A dor que nos provoca o arrependimento é uma dor aguda e fininha, como aquela que nos faz saltar na cadeira quando desvitalizamos um dente. Pode transformar-se numa moinha, mas não desaparece. Se não tivéssemos dito ou feito assim, e antes assado, escolhido o caminho A em lugar do B, ou mesmo permanecido quietinhos no mesmo lugar, teríamos evitado magoarmo-nos a nós mesmas, ou pior ainda, os outros.
Que raiva, porque é que apesar de tanta tecnologia e inteligências artificiais, não conseguimos fazer desaparecer o que correu mal? Se ao menos o tempo voltasse para trás. Mas não volta.
Quando percebemos que não volta, odiamos ainda mais o arrependimento porque, aparentemente, é uma dor que não serve para nada. Ou, mais grave, só serve para nos tornar pessoas mais hesitantes, com medo de arriscar, excessivamente conformadas, tal o receio de voltar a meter a pata na poça, de que o que aí vem seja pior do que aquilo que já temos. Com mais o peso do arrependimento. E isso é mau. Mas há pior: por falta de capacidade para suportar a pena e o remorso, corremos também o risco de banalizar o sentimento, esvaziando-o, tornando-o num pretexto para nos vitimizarmos, fugindo à responsabilidade pelas consequências dos nossos atos. Se escolhermos como bitola a certeza de que a culpa é sempre dos outros, livramo-nos do arrependimento, é verdade, mas o que sobeja de nós não é grande coisa.

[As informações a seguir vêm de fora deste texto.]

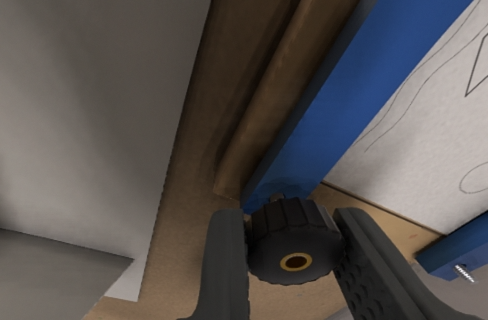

Aliás, suspeito que não é por acaso que sentimentos tão universais como este sobrevivem milhões de anos depois de termos evoluído de uma qualquer amiba ancestral. O arrependimento, exatamente porque desinquieta, pode tornar-nos mais espertos, evitando os mesmos erros e, acima de tudo, levando-nos a reparar o mal que causámos. O exercício de reparação não é, contudo, como aqueles tira nódoas mágicos que a publicidade anuncia à hora em que estamos a passar a ferro frente à televisão — temos de aceitar que a marca fica, sem virar o bico ao prego, acusando quem não nos perdoa integralmente de ser o mau da fita.
Mas, esperem, também há os arrependimentos estúpidos, ah, pois há. São aqueles em que nos condenamos por uma decisão idealizando o contexto em que foi tomada. Imagine um tabuleiro de xadrez, com as peças já todas em jogo, e agora imagine que é o cavalo, encurralado por um bispo e uma torre, tendo pela frente dois peões prontos a engoli-lo. Avança duas casas para a frente e uma para o lado, a única opção que lhe permite não morrer. Fez o que podia para sobreviver. E agora, esquecidas as condicionantes, visualizando um campo de batalha vazio, condena-se por aquele salto. Pergunta-se incessantemente porque é que não foi antes para a esquerda, ou deu um passo atrás? Pois, exatamente, porque essa possibilidade não estava em cima da mesa.
É fácil esquecer, também, que cada jogada nossa, condiciona a jogada do adversário que, por sua vez, condiciona de novo a nossa, e que se hoje temos novos dados, só os possuímos porque movemos as peças como as movemos. Ou porque o tempo, de novo o tempo, nos abriu novas perspetivas. Não vale agora acusarmo-nos, pelo que então desconhecíamos. Isso é batota, e não serve para mais do que nos infernizar a vida. E ai, às vezes, precisamos mesmo de ajuda de alguém de fora para nos libertar de uma teia que não nos leva a lado nenhum.